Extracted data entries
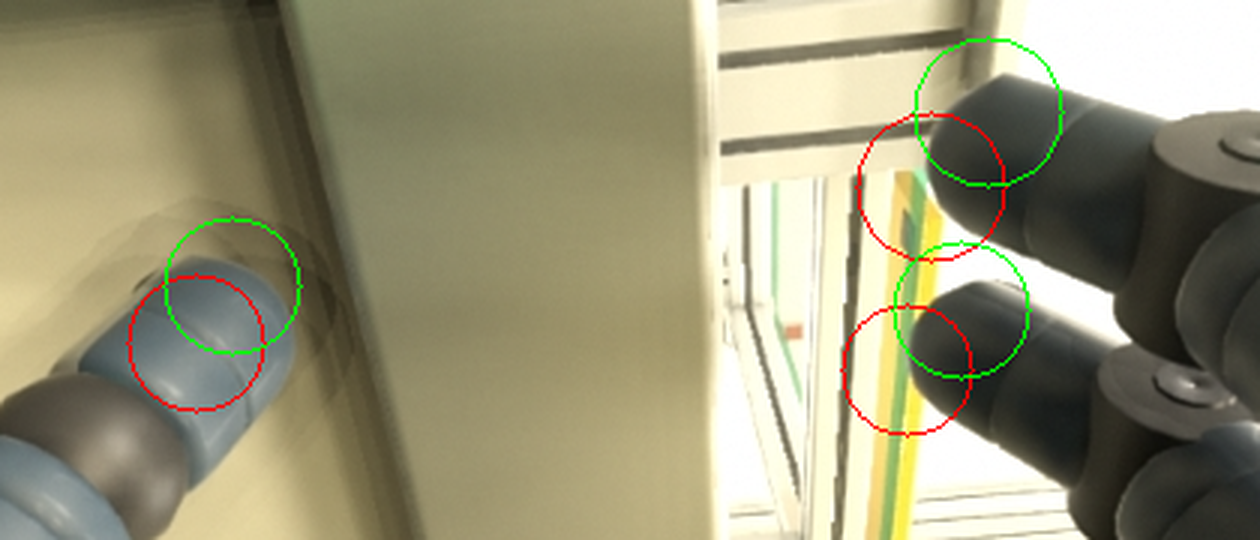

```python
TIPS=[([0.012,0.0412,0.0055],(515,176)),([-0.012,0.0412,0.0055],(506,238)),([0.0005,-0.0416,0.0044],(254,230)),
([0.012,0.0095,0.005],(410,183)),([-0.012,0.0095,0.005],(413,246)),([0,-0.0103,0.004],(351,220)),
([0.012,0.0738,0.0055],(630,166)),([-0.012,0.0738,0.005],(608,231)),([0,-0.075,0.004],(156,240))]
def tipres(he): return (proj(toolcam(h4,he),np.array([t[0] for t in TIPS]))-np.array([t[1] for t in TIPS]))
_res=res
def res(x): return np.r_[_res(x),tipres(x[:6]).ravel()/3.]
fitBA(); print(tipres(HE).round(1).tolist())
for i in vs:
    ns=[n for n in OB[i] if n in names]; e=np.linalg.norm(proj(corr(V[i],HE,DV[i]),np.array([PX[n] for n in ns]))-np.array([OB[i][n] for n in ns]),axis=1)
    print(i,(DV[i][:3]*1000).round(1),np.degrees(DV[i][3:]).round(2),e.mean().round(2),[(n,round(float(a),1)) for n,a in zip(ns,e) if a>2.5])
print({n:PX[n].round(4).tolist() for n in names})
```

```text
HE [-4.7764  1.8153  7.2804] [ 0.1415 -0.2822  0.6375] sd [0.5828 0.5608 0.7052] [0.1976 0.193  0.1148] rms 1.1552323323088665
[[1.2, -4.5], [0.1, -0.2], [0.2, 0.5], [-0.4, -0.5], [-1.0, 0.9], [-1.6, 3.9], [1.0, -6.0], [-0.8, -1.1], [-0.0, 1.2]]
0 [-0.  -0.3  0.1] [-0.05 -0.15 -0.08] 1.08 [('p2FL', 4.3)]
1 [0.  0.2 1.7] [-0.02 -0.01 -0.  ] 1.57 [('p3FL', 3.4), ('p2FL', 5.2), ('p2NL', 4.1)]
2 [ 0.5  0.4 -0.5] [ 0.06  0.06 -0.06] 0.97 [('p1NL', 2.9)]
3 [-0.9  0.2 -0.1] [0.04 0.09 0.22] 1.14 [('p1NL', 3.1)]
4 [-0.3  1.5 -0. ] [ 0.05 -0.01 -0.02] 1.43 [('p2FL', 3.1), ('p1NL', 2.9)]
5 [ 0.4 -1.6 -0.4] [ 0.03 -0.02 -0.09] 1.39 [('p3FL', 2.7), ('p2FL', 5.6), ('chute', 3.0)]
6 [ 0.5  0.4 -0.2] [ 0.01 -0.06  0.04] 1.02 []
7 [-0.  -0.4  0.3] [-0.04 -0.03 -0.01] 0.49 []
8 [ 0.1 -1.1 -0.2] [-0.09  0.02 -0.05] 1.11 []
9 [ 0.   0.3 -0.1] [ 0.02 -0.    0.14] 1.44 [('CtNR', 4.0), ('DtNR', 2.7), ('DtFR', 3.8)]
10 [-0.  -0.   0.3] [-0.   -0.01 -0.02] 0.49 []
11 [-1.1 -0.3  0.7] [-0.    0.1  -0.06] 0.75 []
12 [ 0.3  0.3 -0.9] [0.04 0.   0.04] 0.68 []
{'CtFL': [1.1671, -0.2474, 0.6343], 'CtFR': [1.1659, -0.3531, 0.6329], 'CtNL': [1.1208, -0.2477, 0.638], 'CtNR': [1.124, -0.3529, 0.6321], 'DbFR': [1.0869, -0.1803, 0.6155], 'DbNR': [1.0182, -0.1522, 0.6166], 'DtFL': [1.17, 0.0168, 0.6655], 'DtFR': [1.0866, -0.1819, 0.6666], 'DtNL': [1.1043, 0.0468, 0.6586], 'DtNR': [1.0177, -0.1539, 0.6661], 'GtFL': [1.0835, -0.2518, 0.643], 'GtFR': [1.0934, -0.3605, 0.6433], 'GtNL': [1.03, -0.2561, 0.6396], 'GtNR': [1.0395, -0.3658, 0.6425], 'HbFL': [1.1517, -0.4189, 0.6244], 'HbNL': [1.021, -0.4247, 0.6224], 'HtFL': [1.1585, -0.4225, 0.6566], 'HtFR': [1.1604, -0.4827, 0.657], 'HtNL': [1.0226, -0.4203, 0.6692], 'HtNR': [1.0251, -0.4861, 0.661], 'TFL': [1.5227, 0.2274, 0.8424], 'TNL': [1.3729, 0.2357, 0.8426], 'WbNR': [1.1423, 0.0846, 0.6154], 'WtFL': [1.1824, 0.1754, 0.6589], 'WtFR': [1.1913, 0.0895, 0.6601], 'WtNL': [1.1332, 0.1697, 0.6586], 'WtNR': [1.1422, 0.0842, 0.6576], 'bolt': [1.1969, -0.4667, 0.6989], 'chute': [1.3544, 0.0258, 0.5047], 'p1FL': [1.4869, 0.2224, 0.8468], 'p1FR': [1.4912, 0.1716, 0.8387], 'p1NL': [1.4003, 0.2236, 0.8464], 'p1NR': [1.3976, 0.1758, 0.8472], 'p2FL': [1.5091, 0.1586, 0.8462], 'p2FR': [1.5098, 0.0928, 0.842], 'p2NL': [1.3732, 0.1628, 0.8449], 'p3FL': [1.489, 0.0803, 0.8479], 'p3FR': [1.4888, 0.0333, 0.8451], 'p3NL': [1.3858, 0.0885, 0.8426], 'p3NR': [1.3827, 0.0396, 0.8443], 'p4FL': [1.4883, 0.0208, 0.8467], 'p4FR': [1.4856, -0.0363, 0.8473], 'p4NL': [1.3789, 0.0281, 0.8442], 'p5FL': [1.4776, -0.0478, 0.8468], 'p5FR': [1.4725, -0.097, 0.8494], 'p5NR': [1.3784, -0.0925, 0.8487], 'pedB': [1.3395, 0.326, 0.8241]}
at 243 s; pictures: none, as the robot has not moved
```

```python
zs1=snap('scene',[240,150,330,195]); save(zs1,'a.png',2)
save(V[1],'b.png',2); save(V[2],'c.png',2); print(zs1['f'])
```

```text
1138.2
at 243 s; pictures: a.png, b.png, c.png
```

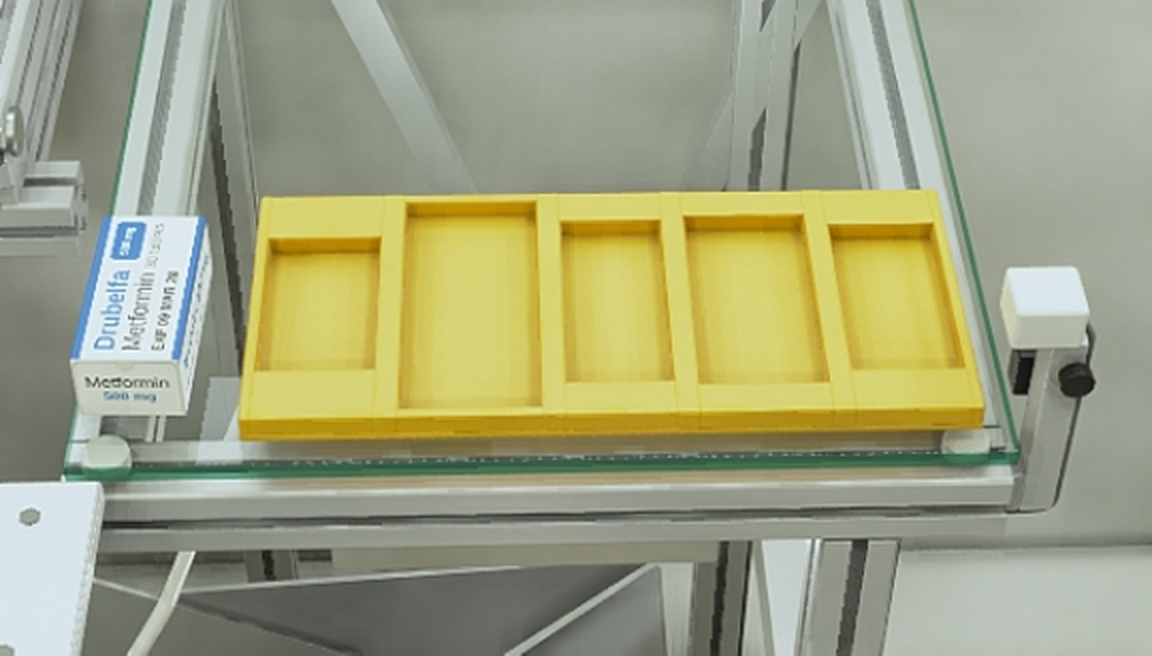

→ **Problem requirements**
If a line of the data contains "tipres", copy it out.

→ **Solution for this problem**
def tipres(he): return (proj(toolcam(h4,he),np.array([t[0] for t in TIPS]))-np.array([t[1] for t in TIPS]))
def res(x): return np.r_[_res(x),tipres(x[:6]).ravel()/3.]
fitBA(); print(tipres(HE).round(1).tolist())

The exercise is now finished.